Sen. Joni Ernst (R-Iowa) told reporters this week, “I do think he will be able to get confirmed, absolutely.”
Sen. Rand Paul (R-Ky.) said that “Kash Patel would be perfect to clean house over there.”
“You look at his background, he has a serious professional background,” Cruz said of Patel. “He was a prosecutor. He was a public defender. He was a senior intelligence staffer on Capitol Hill. He was a senior intelligence staffer in the White House. He was the chief of staff of the Department of Defense. He was the deputy director of national intelligence.”
Going a step further, Cruz said he believes that Patel “is going to be confirmed by the Senate” to lead the federal law enforcement bureau.
However, it appears Patel will receive very little—or no—Democratic support in the upper congressional chamber.
“He has said things about weaponization of law enforcement and reform in the FBI, which leads some to believe—I hope it’s not true—that he will take the same type of revenge politically that he’s accusing this administration of,” Senate Majority Whip and Judiciary Chair Dick Durbin (D-Ill.) told reporters on Monday.

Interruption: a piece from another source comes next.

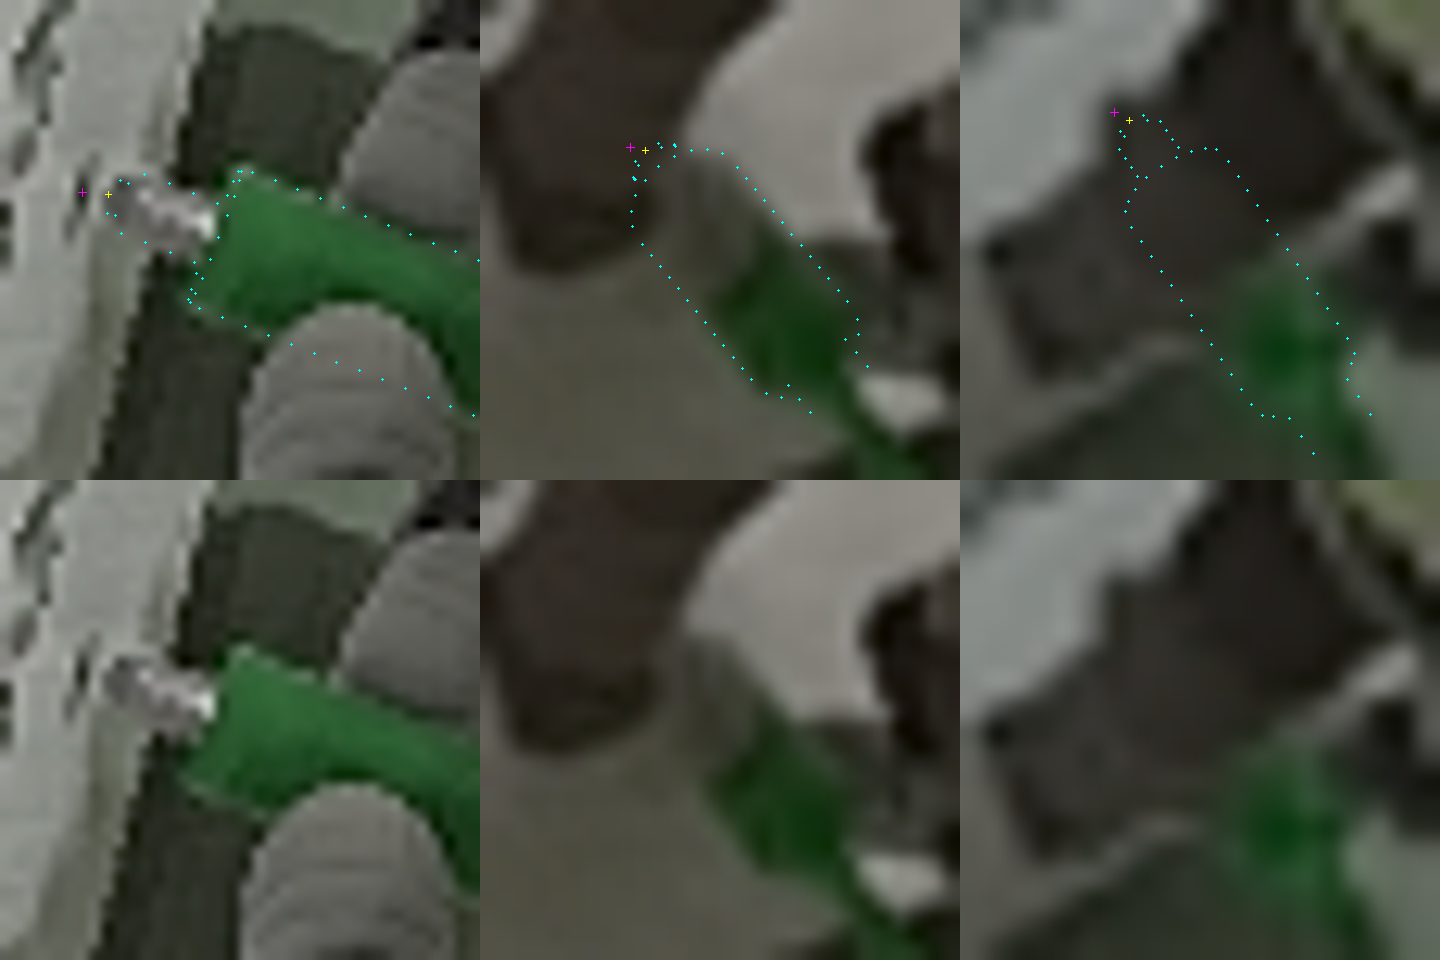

Durbin also said that Trump’s announcement to tap Patel as FBI director is “unusual” before Wray’s 10-year-long term ends in 2027.
“The reason for a 10-year tenure in the FBI office is to transcend any political identification,” Durbin said, noting that Trump himself appointed Wray as director in 2017.
“I know how I’m going to vote for someone who believes in conspiracy theories, denies the results of the 2020 election, and then says, ‘I’m going to run the FBI by shutting down FBI headquarters.’ Are you kidding me?” he asked.
The FBI has declined to comment on Patel’s nomination or whether Wray might resign. A spokesperson for the bureau told The Epoch Times that Wray is focusing on “the men and women of the FBI, the people we do the work with, and the people we do the work for.”
Patel has also advocated cutting the federal government’s intelligence community, including the CIA and National Security Agency.
The next Congress will be sworn in on Jan. 3, 2025, while Trump is due to be inaugurated on Jan. 20 of next year.